Jamar Younger, Arizona Capitol Times//February 27, 2025//

In this Friday, Nov. 22, 2013 photo, a stolen dog is chained on a street used for the so-called "thieves market" in downtown Amman, Jordan. (AP Photo/Mohammad Hannon)

Pet abusers targeted – bill requires proper food and care for domestic animals

Jamar Younger, Arizona Capitol Times//February 27, 2025//

A bill that aims to strengthen the state’s animal cruelty laws and clearly define suitable conditions for pets is moving through the Legislature with bipartisan support.

The bill, SB1234, aims to clarify what constitutes inhumane conditions for domestic animals, redefine what it means to provide the appropriate food, water, and shelter, and add a misdemeanor charge for failing to provide an animal with medical attention to prevent unnecessary suffering. 

The law was prompted by an animal cruelty case in September 2023, when 55 disabled dogs were seized from a Chandler home. The homeowner, April McLaughlin, was arrested on multiple charges of animal cruelty, fraud and theft.

McLaughlin was taken into custody and indicted, but it took three weeks for the Chandler Police Department to get a search warrant for the property and rescue the animals.

“The reason it took so long is because the language is very lax in its description of animal abuse, especially around suffering and food, shelter and water,” said Dr. Steven Hansen, president and CEO of the Arizona Humane Society. 

The Humane Society treated the injured dogs that were rescued from the home, but seeing the condition of the animals took a personal toll on many of the workers at the organization, Hansen said.

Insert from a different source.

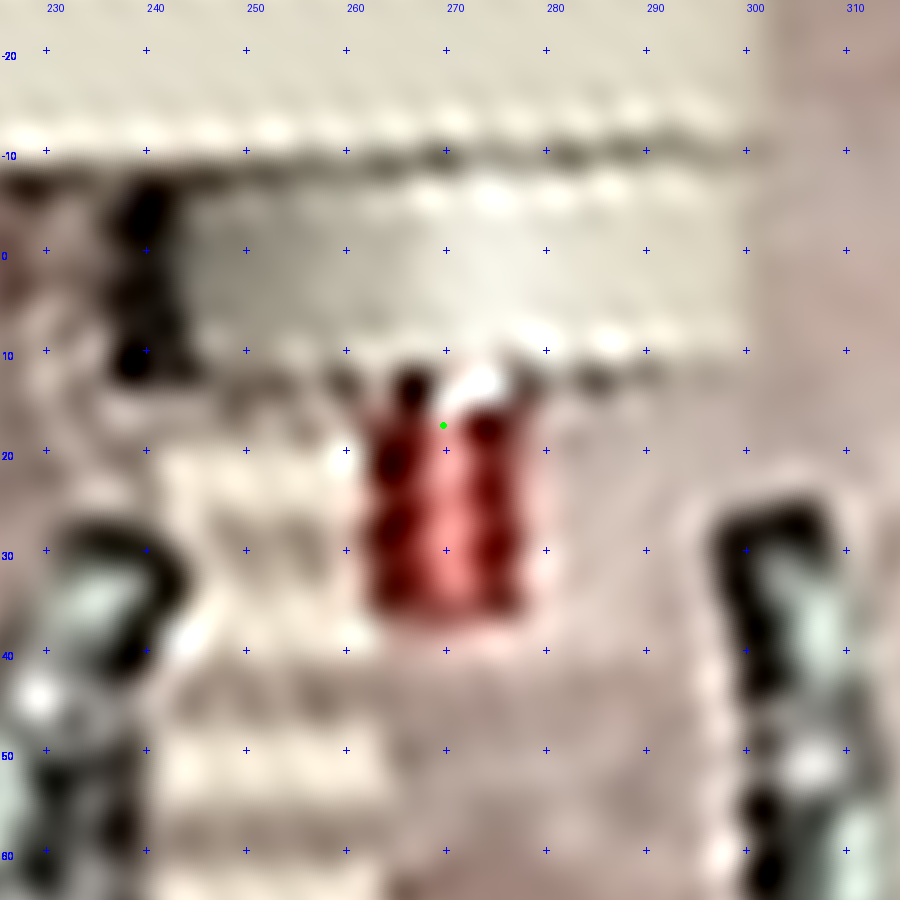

“There were several dogs with fractured limbs, and bone was exposed, and had been exposed for a very long amount of time, and they were paralyzed dogs, so they actually didn’t feel their fractures, which is just awful,” he said. “You can imagine…there were tears in our hospital when those dogs were coming in.”

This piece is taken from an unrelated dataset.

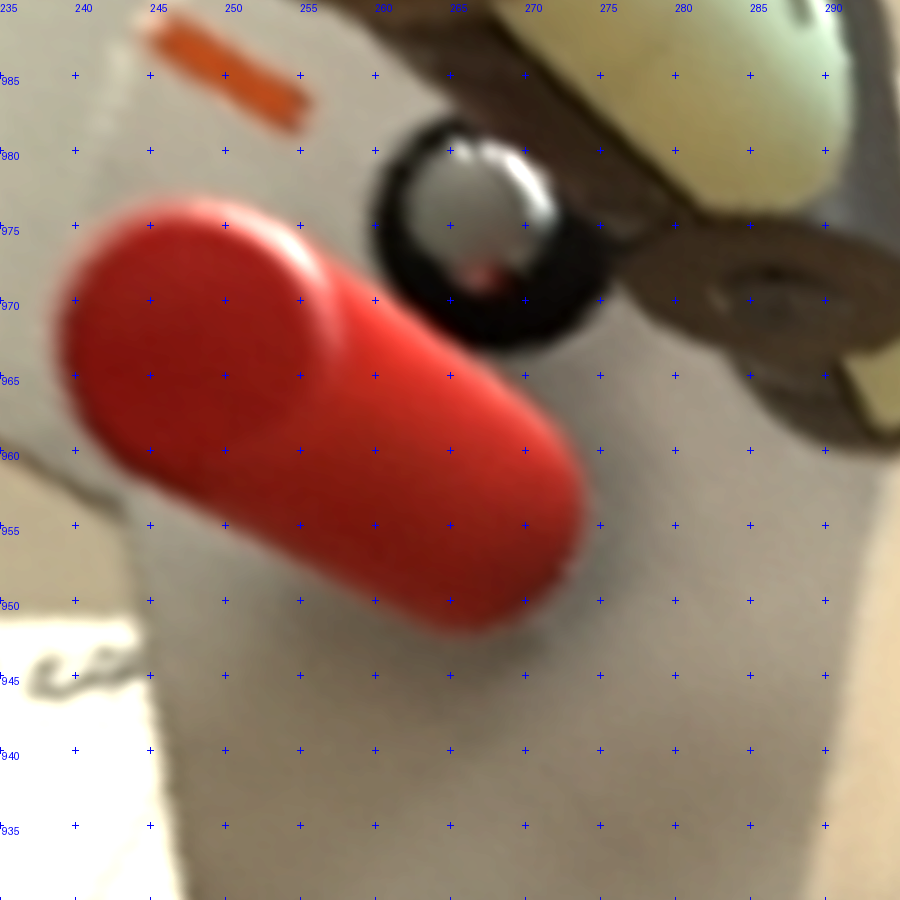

Hansen worked with Sen. Shawnna Bolick, R-Phoenix, to craft the bill. It is modeled after a similar bill introduced last year by Sen. T.J. Shope, R-Coolidge, which stalled in the Legislature. The current bill passed the Senate Regulatory Affairs and Government Efficiency Committee unanimously on Feb. 20, cleared the Senate Rules Committee, and is now awaiting consideration by the Senate Committee of the Whole.

The updated bill requires that water be drinkable, food be appropriate for the species and fit for consumption, and shelter be structurally sound and sized to protect a dog from injury while allowing the animal to stand, move around freely, and maintain normal body temperature.

It also raises the threshold for what’s considered proper food, water and shelter for animals.

“Right now, animals just have to have water,” Hansen said. “It can be a mud puddle. It can be a quarter of an inch with algae growing in it, with feces in it. That technically passes as water.”

One of the most important aspects of the bill is a change in language that holds someone accountable for not providing medical care that would prevent “unreasonable suffering” as opposed to “protracted suffering,” he said.

“It’s an average person’s understanding of what suffering is. So it’s intensity versus length of time, and it would allow a search warrant to be written sooner on these egregious cases,” he said.

Bolick said the bill was crafted to provide more tools for law enforcement to quickly rescue animals and prosecute animal abusers.

“That was the impetus behind this, because law enforcement, they weren’t able to do anything,” Bolick said. “This will hopefully get them to where they need to.”

The bill doesn’t target homeless people with pets or farm animals. It’s only intended to focus on the most egregious cases of animal abuse, Hansen said.

“It is not your average ‘my dog has an ear infection’,” he said. “That would never rise to the level of a case under this legislation or any legislation.”